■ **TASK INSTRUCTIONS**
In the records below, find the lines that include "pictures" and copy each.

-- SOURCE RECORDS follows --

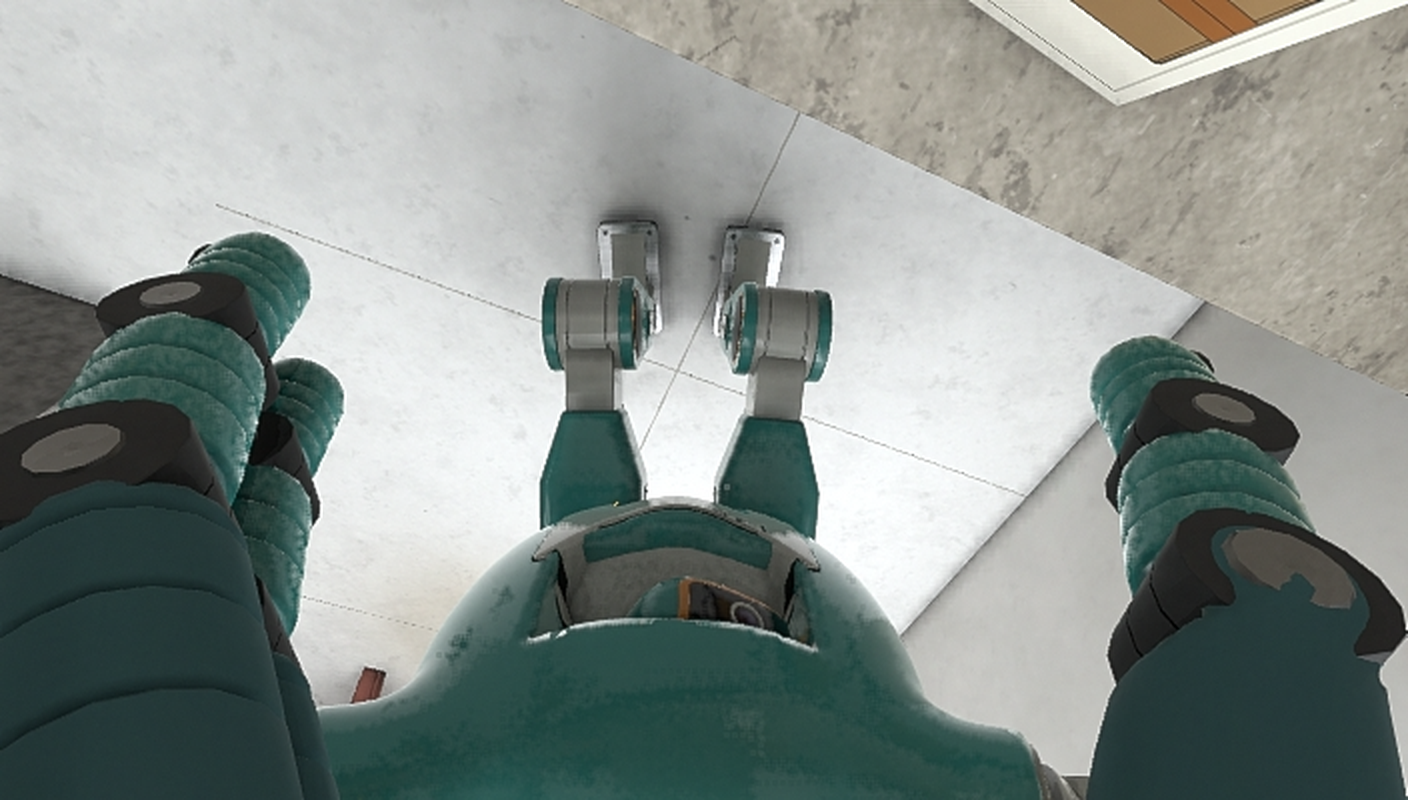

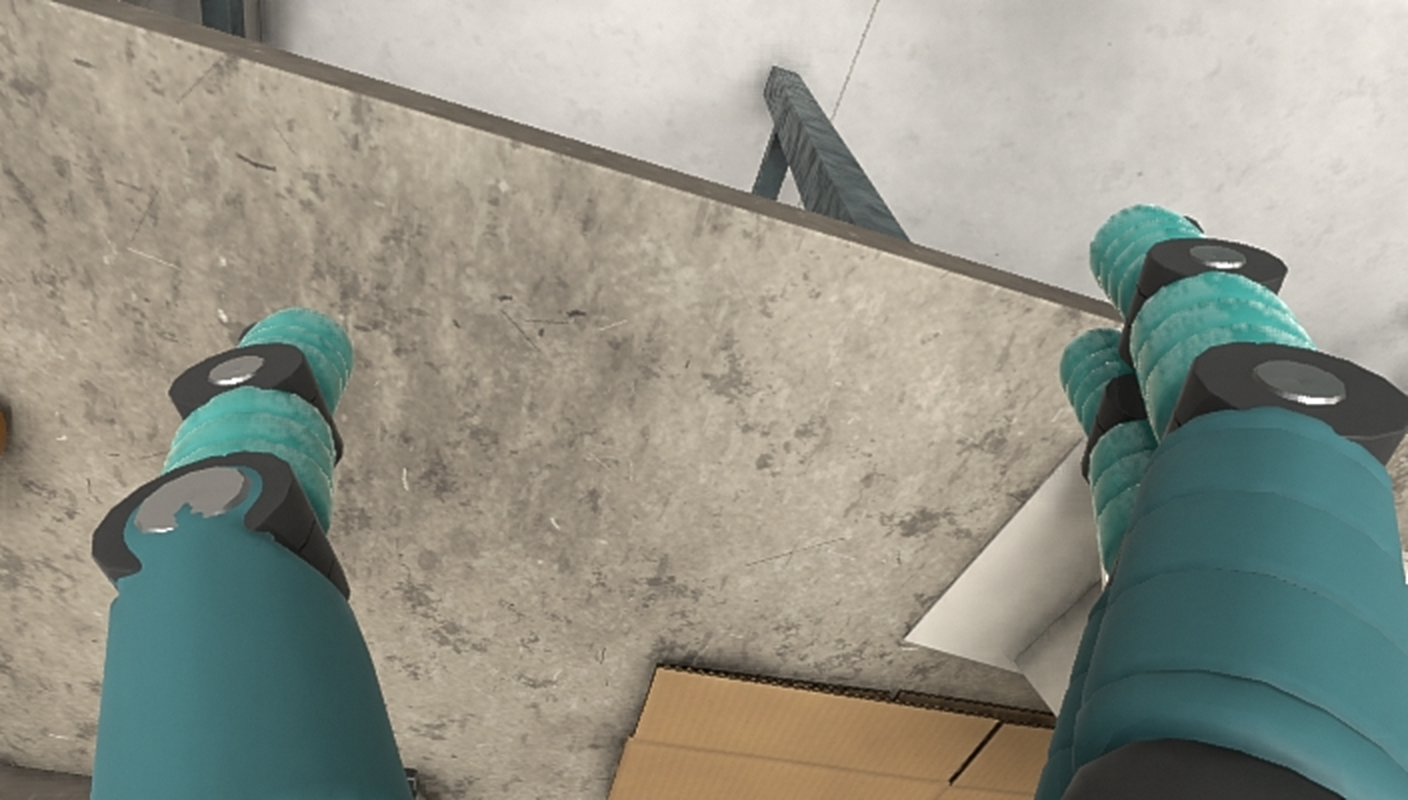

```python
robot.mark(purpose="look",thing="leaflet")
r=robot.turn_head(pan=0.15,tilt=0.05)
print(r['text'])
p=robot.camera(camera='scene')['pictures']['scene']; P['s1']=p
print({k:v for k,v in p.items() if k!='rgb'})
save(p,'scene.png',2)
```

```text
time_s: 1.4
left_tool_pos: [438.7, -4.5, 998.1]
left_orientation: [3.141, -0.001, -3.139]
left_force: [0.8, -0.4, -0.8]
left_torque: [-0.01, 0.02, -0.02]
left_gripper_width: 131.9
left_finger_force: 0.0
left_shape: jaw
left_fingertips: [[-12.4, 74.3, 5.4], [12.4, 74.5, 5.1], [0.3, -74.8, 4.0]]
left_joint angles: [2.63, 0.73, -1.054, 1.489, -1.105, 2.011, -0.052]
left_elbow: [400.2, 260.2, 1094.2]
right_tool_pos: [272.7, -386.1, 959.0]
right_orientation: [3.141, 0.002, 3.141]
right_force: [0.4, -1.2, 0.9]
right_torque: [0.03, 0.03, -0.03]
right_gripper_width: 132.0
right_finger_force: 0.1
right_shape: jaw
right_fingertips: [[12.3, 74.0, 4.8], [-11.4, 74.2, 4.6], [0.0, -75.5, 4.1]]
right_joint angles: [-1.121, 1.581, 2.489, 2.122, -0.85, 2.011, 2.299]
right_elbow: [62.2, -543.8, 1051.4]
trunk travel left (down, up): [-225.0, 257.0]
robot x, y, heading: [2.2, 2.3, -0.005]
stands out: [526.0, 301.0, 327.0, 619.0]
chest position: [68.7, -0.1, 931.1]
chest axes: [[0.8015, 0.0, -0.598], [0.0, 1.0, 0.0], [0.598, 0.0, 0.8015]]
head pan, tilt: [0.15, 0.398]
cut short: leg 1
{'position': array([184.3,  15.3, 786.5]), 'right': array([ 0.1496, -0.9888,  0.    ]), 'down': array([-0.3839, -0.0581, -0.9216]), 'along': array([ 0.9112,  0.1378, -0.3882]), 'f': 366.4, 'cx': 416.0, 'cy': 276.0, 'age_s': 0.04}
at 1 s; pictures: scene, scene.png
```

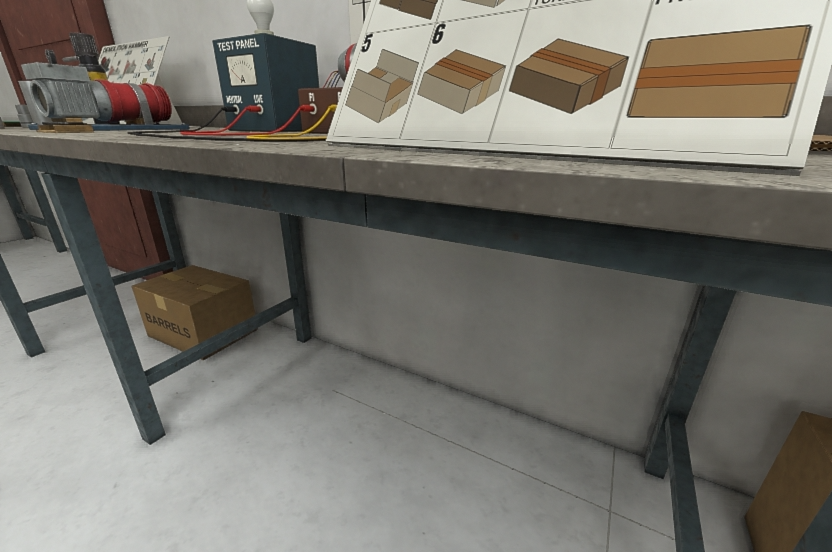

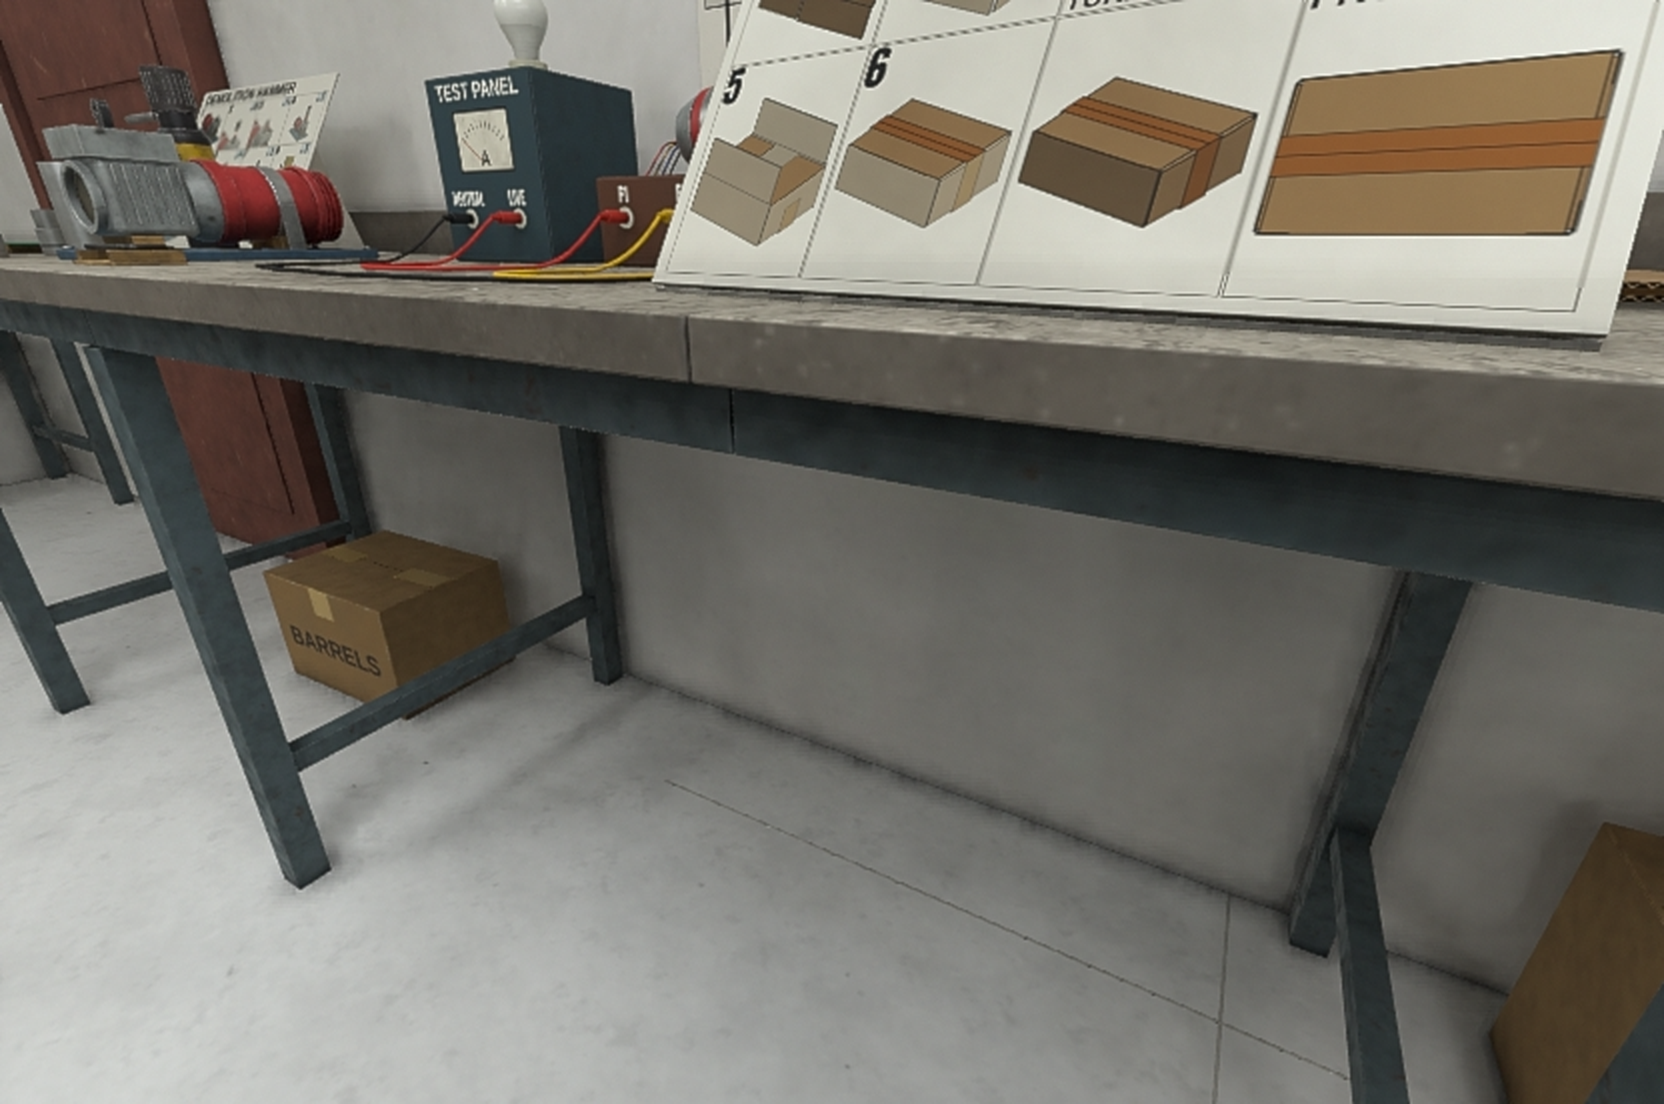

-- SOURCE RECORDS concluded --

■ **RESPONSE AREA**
p=robot.camera(camera='scene')['pictures']['scene']; P['s1']=p
at 1 s; pictures: scene, scene.png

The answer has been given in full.